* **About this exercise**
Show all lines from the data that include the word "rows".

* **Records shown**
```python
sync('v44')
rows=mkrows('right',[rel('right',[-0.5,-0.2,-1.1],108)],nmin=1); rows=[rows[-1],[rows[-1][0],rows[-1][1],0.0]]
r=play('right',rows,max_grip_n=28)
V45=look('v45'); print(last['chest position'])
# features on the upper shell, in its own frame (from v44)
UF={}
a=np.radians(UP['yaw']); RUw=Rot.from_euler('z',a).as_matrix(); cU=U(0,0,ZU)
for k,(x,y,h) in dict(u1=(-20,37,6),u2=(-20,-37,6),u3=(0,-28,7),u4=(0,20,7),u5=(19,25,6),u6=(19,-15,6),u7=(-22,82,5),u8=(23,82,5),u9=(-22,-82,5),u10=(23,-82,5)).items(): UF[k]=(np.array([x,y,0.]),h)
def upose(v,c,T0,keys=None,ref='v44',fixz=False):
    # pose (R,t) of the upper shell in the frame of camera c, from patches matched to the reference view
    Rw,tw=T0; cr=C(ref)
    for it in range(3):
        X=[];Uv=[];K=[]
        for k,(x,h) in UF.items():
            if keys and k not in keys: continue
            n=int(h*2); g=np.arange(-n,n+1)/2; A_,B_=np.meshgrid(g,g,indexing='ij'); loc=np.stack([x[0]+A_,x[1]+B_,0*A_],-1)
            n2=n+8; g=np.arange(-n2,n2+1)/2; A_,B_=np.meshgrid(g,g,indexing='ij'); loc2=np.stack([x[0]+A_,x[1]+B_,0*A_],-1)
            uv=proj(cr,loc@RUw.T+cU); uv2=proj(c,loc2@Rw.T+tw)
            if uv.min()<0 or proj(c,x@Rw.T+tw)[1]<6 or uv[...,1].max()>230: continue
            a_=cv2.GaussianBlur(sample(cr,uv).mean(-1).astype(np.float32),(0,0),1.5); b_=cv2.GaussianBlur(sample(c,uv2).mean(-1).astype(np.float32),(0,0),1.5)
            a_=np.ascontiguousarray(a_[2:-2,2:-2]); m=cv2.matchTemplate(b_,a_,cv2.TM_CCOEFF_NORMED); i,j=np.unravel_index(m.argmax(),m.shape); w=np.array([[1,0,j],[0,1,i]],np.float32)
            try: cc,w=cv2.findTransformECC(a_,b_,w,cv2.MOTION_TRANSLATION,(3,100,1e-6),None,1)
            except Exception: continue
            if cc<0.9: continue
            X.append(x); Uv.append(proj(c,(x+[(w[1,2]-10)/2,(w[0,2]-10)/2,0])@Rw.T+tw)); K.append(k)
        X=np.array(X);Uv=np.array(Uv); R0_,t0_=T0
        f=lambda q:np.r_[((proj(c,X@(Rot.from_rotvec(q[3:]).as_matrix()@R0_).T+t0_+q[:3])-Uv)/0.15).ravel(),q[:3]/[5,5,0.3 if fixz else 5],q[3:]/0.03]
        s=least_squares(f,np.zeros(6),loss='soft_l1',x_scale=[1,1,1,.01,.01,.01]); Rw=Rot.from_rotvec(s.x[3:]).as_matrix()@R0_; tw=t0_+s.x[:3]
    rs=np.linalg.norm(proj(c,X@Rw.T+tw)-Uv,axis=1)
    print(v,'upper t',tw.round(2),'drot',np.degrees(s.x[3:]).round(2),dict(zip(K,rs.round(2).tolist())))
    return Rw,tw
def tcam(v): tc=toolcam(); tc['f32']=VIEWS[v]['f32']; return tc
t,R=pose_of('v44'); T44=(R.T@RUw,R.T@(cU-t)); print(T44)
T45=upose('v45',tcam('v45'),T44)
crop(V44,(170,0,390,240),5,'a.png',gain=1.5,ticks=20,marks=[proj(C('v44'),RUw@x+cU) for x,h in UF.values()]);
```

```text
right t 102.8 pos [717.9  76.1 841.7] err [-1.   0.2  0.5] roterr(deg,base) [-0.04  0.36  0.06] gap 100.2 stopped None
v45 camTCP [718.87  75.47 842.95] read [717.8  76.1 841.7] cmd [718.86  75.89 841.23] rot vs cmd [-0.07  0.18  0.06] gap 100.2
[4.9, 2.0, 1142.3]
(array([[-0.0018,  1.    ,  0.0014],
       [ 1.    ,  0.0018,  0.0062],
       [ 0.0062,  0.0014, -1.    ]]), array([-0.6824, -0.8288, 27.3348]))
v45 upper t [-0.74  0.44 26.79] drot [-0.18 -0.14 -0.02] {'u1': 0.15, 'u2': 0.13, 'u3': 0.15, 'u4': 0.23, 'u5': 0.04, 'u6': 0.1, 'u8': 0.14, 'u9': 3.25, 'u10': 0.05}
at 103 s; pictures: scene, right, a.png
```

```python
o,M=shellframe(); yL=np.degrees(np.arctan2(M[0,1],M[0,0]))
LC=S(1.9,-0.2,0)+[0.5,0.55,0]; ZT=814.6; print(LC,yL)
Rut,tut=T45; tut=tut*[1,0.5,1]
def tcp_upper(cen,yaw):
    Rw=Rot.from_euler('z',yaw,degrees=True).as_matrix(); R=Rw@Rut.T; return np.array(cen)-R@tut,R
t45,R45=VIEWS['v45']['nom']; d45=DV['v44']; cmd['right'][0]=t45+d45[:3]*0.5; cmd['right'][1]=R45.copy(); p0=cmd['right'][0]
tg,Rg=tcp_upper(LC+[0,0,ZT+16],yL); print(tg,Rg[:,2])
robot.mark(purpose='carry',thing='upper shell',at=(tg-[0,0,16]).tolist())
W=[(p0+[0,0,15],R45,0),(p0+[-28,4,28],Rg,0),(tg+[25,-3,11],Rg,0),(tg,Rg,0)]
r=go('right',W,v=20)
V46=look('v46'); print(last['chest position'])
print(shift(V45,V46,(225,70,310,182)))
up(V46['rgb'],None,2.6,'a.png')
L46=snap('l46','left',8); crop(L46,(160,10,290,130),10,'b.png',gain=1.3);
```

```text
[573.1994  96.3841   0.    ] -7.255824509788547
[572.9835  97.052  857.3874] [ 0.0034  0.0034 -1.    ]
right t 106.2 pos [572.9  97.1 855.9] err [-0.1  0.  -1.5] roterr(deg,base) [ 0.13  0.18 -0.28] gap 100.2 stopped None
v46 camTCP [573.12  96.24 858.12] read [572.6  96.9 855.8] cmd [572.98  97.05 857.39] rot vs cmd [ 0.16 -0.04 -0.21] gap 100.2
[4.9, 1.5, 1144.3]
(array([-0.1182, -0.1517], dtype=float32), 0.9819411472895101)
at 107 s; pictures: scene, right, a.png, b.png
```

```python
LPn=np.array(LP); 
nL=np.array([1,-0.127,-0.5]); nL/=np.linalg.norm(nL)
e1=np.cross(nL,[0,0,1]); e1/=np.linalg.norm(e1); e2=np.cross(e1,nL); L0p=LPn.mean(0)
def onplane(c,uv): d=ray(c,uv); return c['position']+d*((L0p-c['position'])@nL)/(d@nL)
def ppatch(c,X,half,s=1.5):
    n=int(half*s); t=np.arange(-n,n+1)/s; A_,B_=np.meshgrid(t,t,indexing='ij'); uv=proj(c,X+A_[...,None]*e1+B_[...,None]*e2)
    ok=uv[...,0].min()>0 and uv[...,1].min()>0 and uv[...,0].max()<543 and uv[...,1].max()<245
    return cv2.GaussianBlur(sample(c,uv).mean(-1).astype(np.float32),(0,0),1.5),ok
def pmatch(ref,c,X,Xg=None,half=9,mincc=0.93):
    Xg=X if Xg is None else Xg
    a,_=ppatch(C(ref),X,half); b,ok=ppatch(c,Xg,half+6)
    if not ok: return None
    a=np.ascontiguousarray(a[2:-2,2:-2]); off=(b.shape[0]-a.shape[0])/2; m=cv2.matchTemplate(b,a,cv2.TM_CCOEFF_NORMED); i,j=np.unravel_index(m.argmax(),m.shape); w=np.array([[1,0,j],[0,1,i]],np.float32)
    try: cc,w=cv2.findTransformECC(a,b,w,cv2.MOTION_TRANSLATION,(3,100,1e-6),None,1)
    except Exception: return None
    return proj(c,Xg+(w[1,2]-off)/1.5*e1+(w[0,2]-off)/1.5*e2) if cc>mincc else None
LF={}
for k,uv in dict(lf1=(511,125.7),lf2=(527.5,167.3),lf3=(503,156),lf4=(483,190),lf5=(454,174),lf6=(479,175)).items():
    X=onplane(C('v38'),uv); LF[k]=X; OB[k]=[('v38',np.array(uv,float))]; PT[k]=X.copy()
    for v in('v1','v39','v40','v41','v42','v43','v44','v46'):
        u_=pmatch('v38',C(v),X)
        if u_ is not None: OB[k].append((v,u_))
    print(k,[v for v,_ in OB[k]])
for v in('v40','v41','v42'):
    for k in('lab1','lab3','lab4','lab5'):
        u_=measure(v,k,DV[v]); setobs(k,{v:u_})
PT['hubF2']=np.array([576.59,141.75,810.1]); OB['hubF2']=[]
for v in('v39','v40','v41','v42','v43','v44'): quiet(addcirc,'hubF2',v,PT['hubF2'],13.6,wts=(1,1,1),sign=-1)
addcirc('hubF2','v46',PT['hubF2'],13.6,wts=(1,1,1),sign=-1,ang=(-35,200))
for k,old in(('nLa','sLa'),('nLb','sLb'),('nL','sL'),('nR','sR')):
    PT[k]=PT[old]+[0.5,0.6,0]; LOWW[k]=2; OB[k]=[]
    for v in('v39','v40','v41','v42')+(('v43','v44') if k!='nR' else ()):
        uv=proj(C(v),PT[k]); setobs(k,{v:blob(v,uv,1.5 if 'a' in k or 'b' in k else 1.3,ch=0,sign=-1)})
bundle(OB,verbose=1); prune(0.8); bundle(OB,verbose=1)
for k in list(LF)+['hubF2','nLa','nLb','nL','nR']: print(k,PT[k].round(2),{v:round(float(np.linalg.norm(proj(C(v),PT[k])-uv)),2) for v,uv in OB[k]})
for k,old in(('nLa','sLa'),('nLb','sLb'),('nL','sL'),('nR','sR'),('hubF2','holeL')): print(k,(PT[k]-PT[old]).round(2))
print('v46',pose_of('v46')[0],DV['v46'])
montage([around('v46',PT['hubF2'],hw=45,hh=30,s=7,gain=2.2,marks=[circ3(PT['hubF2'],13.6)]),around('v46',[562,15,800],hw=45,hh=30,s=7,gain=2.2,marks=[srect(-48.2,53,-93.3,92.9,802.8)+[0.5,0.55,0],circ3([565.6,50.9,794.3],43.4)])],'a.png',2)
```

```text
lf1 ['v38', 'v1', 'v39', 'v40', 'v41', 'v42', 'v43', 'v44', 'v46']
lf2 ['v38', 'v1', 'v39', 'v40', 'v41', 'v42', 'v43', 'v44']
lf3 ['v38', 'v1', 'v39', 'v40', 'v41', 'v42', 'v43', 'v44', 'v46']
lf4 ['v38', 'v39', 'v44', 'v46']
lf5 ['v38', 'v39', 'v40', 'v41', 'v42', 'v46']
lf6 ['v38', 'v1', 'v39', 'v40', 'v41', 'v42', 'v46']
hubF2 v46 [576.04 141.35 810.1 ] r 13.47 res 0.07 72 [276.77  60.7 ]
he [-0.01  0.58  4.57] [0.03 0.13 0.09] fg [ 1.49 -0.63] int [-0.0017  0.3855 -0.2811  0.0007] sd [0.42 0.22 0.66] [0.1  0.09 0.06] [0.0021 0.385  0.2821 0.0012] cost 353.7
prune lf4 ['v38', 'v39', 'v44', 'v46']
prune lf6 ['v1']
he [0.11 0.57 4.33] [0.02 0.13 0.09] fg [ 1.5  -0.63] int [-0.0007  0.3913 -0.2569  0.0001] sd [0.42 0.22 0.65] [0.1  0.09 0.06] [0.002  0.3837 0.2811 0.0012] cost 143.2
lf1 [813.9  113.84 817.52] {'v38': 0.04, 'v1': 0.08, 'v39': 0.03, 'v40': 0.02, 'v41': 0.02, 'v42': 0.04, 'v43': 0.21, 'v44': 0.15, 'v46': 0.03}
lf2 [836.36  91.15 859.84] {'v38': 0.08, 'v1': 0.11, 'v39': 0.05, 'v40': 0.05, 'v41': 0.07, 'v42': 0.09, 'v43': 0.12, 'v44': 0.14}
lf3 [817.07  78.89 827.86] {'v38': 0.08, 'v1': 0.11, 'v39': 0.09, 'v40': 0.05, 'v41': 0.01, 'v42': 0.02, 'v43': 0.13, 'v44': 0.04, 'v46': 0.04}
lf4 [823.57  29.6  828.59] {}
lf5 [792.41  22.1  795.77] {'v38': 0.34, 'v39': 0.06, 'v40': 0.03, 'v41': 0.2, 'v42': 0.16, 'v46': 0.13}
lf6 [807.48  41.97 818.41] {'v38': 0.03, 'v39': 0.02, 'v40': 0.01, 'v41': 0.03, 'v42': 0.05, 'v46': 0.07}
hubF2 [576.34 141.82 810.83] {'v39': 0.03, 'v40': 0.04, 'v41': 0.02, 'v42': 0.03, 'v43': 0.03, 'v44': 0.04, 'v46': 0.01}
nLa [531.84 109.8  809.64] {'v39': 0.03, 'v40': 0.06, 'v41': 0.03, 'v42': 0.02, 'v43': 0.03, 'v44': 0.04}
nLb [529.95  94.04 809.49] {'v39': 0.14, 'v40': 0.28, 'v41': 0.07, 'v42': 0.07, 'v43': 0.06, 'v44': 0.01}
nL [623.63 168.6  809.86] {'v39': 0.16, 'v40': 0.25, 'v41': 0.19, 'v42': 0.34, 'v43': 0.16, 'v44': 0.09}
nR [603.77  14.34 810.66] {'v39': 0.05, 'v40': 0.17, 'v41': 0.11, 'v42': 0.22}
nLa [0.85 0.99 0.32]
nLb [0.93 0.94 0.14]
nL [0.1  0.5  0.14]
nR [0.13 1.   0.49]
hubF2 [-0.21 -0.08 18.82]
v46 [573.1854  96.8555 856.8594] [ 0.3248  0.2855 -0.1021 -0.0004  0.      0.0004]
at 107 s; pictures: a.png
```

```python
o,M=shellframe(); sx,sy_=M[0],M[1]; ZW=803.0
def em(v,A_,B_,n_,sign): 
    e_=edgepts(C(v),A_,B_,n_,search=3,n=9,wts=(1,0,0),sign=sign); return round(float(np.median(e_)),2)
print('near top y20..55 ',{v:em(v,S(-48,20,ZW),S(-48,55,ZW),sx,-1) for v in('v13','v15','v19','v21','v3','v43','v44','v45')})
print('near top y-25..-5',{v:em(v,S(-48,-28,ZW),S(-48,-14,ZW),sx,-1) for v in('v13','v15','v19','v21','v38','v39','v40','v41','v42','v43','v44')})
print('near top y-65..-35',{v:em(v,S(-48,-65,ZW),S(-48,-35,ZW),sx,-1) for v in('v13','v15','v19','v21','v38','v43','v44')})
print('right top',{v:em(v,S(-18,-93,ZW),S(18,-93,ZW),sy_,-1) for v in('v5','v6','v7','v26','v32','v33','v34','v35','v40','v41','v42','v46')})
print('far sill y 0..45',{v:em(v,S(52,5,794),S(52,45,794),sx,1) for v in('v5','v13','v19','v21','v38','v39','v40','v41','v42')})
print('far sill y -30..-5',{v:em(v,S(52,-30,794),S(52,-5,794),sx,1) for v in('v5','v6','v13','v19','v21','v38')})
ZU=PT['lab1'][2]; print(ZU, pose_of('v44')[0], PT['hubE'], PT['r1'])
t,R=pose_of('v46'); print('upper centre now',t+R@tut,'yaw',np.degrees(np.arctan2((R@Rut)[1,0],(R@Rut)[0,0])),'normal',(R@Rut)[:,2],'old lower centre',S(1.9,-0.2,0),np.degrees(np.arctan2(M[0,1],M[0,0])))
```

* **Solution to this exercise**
rows=mkrows('right',[rel('right',[-0.5,-0.2,-1.1],108)],nmin=1); rows=[rows[-1],[rows[-1][0],rows[-1][1],0.0]]
r=play('right',rows,max_grip_n=28)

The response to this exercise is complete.